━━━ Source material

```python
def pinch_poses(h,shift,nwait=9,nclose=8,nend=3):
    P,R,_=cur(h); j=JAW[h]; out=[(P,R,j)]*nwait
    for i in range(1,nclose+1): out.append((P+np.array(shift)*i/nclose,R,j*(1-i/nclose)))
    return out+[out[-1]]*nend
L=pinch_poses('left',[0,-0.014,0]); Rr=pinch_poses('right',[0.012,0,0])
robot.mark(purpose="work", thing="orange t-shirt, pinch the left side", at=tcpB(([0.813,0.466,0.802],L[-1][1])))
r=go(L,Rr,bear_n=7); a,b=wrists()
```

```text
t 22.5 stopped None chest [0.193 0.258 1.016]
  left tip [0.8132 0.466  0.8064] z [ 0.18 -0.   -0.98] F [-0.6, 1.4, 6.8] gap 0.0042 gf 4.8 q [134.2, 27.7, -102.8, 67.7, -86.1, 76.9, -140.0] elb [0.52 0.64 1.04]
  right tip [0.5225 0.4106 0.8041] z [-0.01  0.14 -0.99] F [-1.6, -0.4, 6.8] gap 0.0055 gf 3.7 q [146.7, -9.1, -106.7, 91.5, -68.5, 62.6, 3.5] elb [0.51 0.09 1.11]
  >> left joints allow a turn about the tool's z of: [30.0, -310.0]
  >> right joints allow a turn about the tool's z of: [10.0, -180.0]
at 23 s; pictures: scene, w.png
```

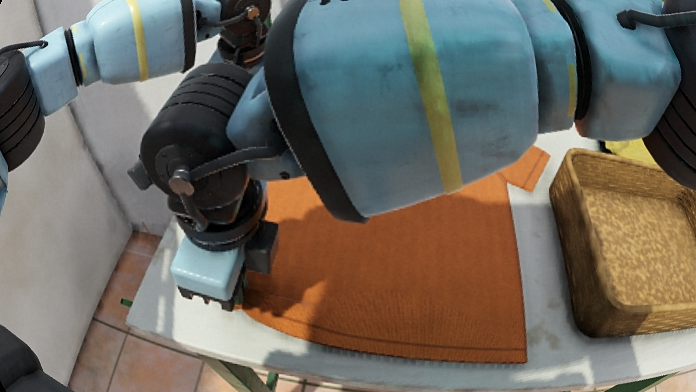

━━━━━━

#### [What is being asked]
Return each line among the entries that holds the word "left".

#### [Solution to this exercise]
L=pinch_poses('left',[0,-0.014,0]); Rr=pinch_poses('right',[0.012,0,0])
robot.mark(purpose="work", thing="orange t-shirt, pinch the left side", at=tcpB(([0.813,0.466,0.802],L[-1][1])))
  left tip [0.8132 0.466  0.8064] z [ 0.18 -0.   -0.98] F [-0.6, 1.4, 6.8] gap 0.0042 gf 4.8 q [134.2, 27.7, -102.8, 67.7, -86.1, 76.9, -140.0] elb [0.52 0.64 1.04]
  >> left joints allow a turn about the tool's z of: [30.0, -310.0]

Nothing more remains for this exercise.